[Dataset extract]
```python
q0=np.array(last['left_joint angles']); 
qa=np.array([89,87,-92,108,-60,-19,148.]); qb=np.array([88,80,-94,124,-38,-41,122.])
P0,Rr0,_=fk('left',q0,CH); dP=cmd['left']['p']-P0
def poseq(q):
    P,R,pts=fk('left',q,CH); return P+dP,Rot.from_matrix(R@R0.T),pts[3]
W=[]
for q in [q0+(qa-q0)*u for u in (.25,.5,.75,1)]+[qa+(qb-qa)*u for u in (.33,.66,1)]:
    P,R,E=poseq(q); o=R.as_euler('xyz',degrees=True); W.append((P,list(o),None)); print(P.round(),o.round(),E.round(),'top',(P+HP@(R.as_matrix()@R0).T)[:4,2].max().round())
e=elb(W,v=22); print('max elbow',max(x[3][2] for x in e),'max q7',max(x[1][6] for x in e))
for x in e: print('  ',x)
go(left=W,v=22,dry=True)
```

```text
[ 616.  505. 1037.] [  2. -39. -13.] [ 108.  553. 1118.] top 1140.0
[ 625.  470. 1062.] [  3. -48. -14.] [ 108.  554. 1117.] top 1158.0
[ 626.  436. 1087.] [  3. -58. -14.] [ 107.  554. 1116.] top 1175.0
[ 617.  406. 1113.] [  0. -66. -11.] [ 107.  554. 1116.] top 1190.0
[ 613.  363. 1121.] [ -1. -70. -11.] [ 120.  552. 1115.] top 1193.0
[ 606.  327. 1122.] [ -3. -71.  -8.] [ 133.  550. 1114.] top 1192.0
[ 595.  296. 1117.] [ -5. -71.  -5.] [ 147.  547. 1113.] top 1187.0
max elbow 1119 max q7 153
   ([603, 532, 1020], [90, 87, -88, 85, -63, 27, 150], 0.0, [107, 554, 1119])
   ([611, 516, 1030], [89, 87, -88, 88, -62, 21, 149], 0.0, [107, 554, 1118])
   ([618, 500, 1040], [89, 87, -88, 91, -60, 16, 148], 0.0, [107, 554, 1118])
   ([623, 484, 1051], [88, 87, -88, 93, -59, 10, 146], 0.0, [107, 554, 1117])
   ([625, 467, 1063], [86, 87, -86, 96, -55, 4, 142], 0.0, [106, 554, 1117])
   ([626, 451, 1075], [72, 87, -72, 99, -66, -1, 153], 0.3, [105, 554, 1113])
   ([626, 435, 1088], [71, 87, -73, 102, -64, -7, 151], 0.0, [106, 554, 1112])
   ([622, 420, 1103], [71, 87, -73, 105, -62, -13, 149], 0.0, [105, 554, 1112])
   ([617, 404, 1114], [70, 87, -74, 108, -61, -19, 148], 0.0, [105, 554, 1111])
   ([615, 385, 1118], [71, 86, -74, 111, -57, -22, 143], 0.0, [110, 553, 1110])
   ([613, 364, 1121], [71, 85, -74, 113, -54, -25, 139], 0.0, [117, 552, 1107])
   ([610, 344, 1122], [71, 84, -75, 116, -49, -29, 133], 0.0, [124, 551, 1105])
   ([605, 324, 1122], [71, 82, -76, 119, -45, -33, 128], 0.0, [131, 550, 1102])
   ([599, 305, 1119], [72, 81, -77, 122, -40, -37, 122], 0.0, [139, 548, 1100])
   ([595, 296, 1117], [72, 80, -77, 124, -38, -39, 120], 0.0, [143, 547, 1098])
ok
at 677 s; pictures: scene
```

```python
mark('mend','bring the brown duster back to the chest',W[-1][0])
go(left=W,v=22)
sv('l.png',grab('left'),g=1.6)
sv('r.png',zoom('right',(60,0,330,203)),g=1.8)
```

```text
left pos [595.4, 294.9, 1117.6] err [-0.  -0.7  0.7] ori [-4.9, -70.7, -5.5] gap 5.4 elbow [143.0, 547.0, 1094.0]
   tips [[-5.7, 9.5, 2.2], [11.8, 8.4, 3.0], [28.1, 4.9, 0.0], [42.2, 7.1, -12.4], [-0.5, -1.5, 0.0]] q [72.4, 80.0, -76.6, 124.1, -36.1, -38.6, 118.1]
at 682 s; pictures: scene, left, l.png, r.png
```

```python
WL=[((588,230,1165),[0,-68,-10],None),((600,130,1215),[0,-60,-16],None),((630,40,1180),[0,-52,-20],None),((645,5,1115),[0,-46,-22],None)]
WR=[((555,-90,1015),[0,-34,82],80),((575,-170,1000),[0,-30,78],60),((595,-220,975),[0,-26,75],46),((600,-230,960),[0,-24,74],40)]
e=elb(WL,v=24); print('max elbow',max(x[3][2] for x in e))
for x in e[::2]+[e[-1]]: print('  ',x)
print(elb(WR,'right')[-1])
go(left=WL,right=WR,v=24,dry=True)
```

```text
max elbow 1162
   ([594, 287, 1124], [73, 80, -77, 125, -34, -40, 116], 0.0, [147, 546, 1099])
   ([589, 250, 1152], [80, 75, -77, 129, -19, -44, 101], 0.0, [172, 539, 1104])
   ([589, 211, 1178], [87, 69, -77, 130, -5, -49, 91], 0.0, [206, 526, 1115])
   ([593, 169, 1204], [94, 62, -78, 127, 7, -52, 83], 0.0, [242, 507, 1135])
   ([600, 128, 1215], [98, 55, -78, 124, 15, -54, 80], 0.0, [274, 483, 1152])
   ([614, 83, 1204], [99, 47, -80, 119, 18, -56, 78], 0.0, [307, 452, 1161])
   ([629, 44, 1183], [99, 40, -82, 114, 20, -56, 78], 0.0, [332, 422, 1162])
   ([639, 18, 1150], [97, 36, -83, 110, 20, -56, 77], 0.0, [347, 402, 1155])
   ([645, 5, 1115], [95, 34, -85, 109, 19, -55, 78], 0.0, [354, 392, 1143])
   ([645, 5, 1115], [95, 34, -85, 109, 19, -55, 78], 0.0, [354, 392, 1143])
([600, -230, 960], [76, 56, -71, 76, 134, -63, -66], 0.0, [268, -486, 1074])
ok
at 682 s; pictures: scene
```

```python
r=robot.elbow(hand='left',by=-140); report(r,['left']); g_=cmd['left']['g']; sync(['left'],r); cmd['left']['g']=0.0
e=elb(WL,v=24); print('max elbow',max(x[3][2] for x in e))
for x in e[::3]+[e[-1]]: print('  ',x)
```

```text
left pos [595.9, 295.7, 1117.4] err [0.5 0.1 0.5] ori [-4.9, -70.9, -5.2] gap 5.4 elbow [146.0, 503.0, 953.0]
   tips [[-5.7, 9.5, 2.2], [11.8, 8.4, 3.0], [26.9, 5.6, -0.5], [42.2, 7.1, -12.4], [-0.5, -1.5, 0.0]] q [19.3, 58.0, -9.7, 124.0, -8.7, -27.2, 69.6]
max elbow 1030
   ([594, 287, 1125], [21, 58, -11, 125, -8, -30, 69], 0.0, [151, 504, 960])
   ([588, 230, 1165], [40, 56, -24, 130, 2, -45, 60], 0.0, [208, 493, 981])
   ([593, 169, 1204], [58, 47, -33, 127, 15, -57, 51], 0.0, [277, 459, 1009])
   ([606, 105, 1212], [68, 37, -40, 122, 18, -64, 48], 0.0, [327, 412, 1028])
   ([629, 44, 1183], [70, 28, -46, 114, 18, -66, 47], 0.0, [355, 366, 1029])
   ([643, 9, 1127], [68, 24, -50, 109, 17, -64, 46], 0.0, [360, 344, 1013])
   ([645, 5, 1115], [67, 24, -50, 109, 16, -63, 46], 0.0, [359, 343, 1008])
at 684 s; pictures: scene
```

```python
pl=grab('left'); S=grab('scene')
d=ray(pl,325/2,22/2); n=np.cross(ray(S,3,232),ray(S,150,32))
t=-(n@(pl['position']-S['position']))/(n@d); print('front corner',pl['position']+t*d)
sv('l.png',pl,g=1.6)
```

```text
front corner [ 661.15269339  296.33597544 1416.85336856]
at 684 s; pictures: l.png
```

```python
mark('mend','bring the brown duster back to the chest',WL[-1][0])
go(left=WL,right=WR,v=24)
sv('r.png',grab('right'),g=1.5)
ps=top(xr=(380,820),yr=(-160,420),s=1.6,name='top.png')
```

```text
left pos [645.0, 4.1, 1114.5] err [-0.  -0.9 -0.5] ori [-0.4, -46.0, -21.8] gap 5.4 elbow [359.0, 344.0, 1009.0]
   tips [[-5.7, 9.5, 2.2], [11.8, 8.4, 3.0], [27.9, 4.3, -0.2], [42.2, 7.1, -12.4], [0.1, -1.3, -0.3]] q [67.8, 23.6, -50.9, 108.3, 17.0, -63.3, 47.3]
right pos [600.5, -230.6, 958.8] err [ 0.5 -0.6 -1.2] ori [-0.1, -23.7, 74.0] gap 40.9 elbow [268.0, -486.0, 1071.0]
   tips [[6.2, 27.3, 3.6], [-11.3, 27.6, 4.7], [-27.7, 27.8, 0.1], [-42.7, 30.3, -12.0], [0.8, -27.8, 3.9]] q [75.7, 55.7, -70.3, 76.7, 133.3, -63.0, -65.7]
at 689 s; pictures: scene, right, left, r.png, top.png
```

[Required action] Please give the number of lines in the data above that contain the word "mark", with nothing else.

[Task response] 2